Step 3: Add the eggs, buttermilk, coffee, oil and vanilla, and beat on medium for about 2 – 3 minutes. The batter will look extremely thin, more like a liquid than most cake mixes, but hang in there, that’s part of the beauty of this recipe.
Step 4: Pour the batter into the two 9” pans, and bake in a fully preheated oven for 30 – 35 minutes. For gluten free, I found the time was just under 30 minutes. The cake is done when a wooden toothpick inserted into the center comes out clean.
Step 5: Remove the pans from the oven and allow them to cool for about ten minutes, before removing the cakes to a wire rack to cool completely. If you properly oiled and dusted the pans, the cake should come out clean.

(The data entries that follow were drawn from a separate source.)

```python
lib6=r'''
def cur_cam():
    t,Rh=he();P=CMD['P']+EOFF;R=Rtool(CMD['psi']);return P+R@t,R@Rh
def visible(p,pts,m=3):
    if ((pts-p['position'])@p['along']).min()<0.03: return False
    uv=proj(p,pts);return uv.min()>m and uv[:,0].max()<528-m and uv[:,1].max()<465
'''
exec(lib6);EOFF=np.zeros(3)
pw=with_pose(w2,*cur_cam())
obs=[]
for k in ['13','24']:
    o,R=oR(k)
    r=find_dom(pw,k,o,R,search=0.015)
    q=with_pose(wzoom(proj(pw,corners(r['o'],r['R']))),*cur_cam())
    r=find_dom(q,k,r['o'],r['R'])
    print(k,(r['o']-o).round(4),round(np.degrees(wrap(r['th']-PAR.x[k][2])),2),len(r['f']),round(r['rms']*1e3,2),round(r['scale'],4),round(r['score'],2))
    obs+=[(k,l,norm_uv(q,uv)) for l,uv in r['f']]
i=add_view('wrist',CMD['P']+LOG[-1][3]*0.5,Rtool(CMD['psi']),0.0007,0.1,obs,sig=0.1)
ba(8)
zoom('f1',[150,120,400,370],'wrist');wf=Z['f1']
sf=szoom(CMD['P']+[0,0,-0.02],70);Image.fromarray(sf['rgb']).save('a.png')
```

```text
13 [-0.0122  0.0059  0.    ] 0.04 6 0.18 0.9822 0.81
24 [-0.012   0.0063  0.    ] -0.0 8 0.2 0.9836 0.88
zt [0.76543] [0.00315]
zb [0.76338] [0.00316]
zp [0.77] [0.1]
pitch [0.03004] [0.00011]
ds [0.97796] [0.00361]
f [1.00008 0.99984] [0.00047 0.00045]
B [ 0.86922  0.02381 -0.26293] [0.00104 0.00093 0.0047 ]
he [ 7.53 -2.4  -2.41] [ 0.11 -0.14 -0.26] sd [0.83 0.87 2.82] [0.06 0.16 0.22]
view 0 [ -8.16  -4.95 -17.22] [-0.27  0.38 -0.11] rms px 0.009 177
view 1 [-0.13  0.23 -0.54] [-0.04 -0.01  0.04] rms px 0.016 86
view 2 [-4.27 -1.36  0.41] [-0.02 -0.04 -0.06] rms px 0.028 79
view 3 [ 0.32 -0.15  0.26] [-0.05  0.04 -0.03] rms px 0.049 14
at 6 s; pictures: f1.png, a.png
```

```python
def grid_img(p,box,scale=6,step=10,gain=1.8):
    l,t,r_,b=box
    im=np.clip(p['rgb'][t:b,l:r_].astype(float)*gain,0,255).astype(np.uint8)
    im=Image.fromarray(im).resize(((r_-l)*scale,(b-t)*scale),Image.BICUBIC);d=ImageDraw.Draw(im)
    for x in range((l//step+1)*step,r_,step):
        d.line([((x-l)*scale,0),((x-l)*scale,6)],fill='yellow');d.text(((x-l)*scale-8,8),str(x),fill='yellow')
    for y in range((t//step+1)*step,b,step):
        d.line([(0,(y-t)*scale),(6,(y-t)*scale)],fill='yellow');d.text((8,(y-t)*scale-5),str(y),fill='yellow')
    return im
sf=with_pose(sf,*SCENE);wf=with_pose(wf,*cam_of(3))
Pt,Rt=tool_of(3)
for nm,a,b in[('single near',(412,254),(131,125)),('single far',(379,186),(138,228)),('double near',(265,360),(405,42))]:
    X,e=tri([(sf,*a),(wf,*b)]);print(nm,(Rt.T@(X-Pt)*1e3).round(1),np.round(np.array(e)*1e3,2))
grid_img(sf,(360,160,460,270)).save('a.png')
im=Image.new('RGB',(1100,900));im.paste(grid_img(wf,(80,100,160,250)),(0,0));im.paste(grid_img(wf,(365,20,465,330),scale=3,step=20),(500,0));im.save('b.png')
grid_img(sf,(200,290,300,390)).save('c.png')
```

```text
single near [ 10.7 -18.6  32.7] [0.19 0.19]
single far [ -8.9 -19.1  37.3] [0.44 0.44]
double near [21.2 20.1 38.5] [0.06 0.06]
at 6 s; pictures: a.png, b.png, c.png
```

For decorating and frosting, my favorite go-to on this cake is a layer of raspberry jam between the two chocolate cake layers, a chocolate buttercream frosting, and decorate the top with fresh raspberries and chocolate sprinkles. But of course, go with your own favorites! And if you need a frosting recipe, check out my chocolate buttercream recipe, it’s my go-to for cakes!
Enjoy!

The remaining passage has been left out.